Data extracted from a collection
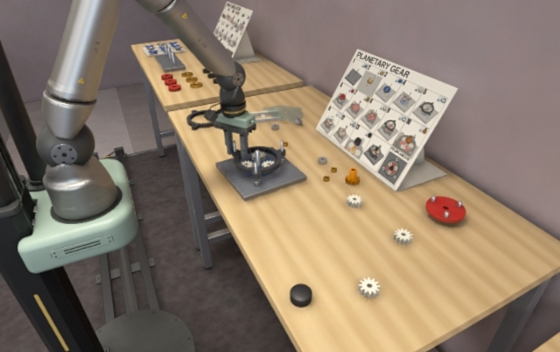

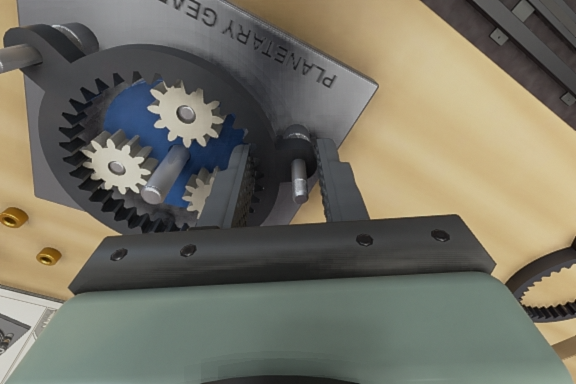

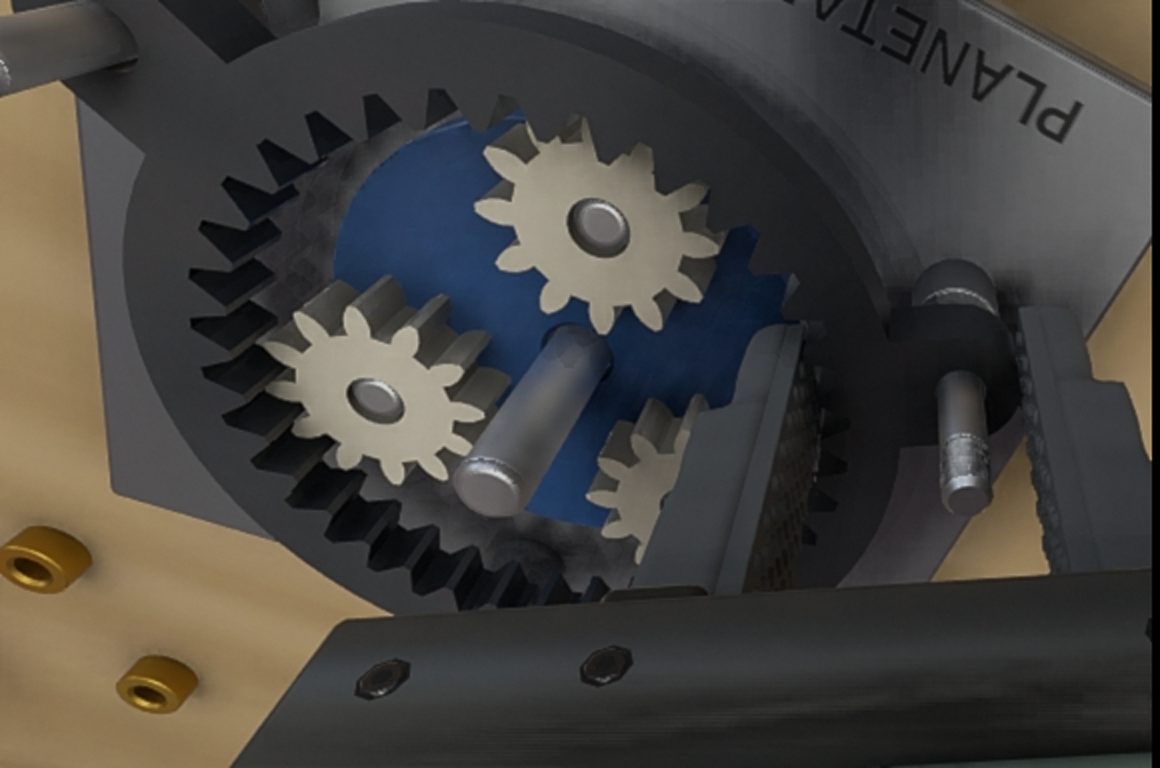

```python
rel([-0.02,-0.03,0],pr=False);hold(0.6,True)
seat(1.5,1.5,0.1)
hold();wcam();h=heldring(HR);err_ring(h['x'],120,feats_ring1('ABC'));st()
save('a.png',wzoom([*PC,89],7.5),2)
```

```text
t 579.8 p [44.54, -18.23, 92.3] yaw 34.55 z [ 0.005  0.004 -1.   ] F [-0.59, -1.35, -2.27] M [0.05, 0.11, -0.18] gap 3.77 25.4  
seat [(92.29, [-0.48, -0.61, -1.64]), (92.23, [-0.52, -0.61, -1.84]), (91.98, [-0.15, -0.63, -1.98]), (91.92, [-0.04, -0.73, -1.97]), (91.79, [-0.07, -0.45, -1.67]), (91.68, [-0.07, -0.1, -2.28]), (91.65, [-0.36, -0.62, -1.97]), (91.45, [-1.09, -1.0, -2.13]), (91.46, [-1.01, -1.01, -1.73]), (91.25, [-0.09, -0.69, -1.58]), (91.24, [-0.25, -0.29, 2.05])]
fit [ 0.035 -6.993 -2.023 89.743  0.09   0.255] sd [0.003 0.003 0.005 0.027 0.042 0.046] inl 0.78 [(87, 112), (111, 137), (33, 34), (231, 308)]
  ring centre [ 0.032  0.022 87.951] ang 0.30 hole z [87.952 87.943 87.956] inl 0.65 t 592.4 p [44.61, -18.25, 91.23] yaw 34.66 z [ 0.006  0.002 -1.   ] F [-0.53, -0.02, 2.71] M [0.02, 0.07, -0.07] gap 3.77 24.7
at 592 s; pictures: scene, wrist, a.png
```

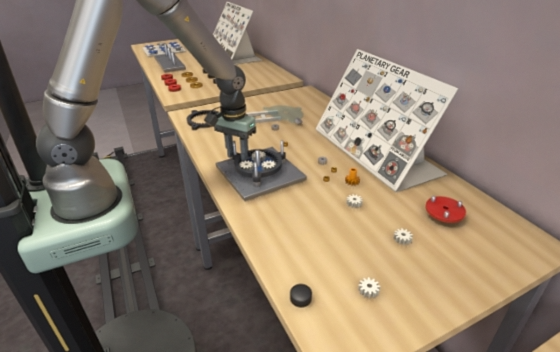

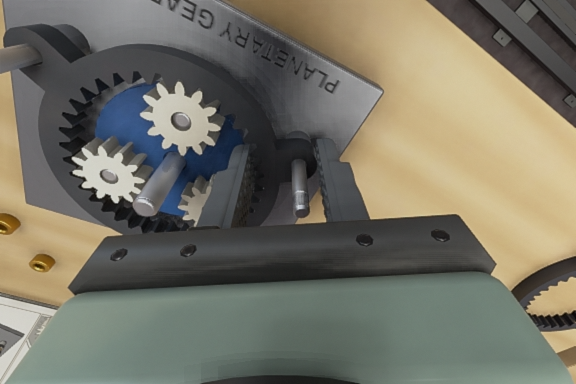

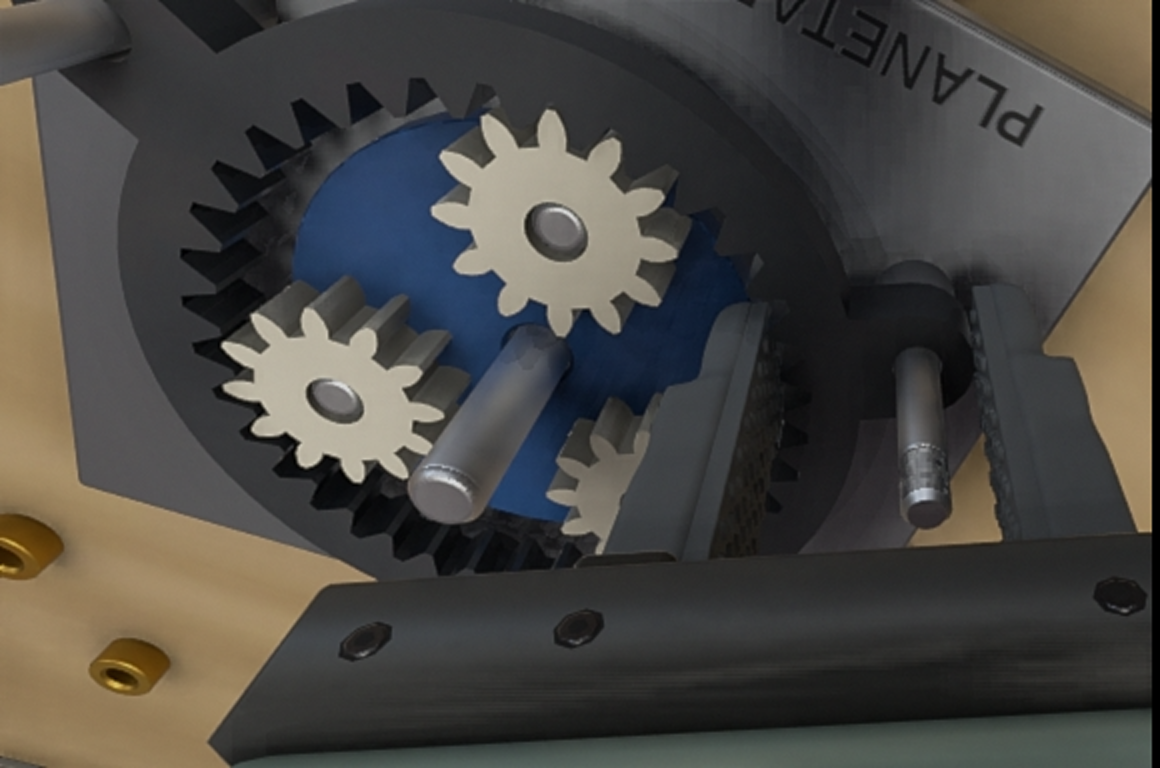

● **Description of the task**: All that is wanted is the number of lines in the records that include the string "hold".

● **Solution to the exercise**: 2